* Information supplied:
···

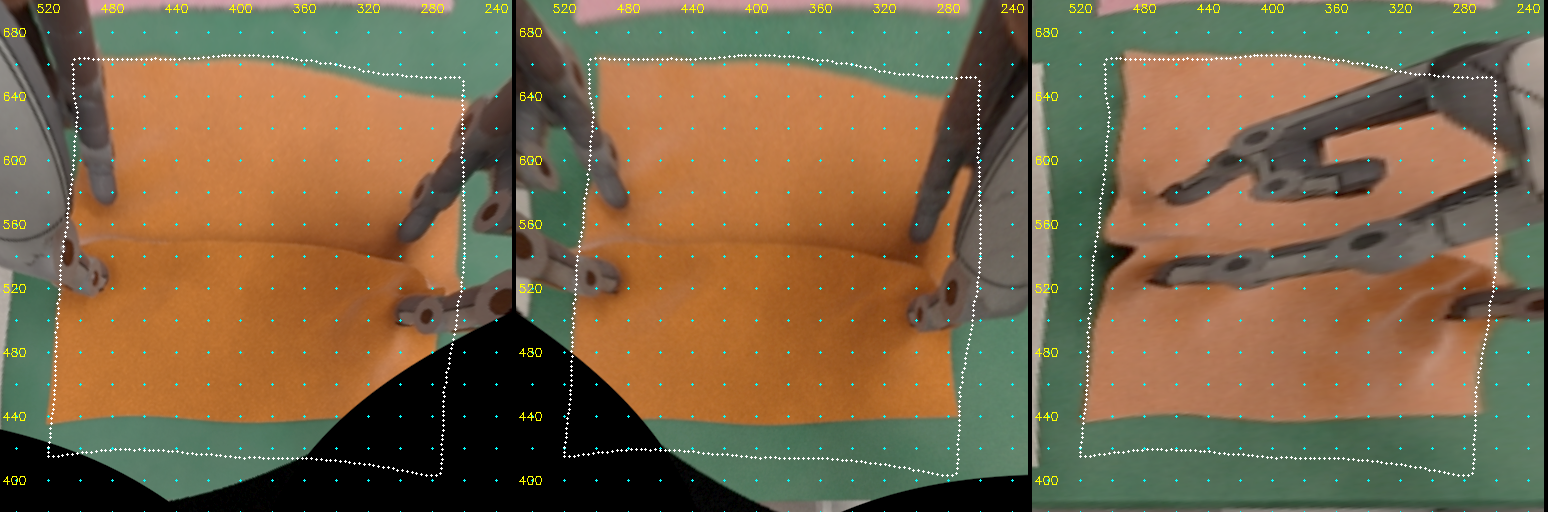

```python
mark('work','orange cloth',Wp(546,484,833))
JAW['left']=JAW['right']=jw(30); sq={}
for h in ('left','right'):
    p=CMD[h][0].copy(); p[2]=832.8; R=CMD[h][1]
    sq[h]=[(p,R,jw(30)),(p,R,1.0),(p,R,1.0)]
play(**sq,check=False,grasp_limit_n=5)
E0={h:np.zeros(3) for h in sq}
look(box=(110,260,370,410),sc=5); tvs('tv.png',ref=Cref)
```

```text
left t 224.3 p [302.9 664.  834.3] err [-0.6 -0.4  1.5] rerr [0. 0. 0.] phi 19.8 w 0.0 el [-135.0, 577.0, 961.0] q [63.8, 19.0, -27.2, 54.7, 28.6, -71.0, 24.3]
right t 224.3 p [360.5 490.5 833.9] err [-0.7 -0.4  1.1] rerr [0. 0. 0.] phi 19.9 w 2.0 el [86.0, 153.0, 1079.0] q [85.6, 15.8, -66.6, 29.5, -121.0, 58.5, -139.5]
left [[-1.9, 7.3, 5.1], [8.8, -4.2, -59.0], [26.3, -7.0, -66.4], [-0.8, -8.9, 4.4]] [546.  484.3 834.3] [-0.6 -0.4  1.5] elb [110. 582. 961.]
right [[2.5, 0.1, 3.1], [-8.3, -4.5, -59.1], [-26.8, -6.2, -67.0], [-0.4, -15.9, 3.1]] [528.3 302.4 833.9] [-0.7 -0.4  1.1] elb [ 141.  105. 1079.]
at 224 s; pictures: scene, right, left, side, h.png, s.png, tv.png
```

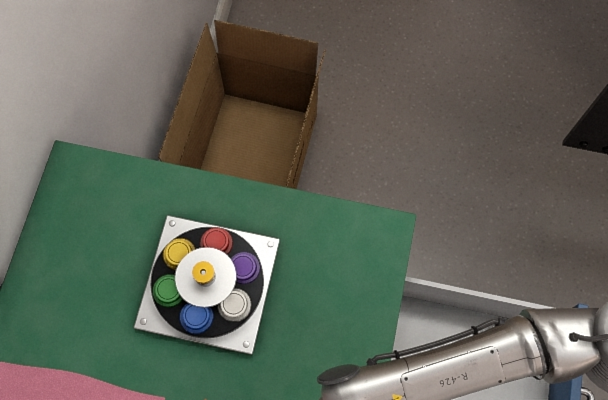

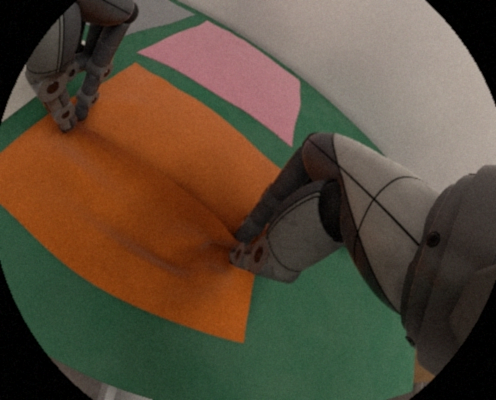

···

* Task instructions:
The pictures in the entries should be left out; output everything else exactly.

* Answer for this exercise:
```python
mark('work','orange cloth',Wp(546,484,833))
JAW['left']=JAW['right']=jw(30); sq={}
for h in ('left','right'):
    p=CMD[h][0].copy(); p[2]=832.8; R=CMD[h][1]
    sq[h]=[(p,R,jw(30)),(p,R,1.0),(p,R,1.0)]
play(**sq,check=False,grasp_limit_n=5)
E0={h:np.zeros(3) for h in sq}
look(box=(110,260,370,410),sc=5); tvs('tv.png',ref=Cref)
```

```text
left t 224.3 p [302.9 664.  834.3] err [-0.6 -0.4  1.5] rerr [0. 0. 0.] phi 19.8 w 0.0 el [-135.0, 577.0, 961.0] q [63.8, 19.0, -27.2, 54.7, 28.6, -71.0, 24.3]
right t 224.3 p [360.5 490.5 833.9] err [-0.7 -0.4  1.1] rerr [0. 0. 0.] phi 19.9 w 2.0 el [86.0, 153.0, 1079.0] q [85.6, 15.8, -66.6, 29.5, -121.0, 58.5, -139.5]
left [[-1.9, 7.3, 5.1], [8.8, -4.2, -59.0], [26.3, -7.0, -66.4], [-0.8, -8.9, 4.4]] [546.  484.3 834.3] [-0.6 -0.4  1.5] elb [110. 582. 961.]
right [[2.5, 0.1, 3.1], [-8.3, -4.5, -59.1], [-26.8, -6.2, -67.0], [-0.4, -15.9, 3.1]] [528.3 302.4 833.9] [-0.7 -0.4  1.1] elb [ 141.  105. 1079.]
at 224 s; pictures: scene, right, left, side, h.png, s.png, tv.png
```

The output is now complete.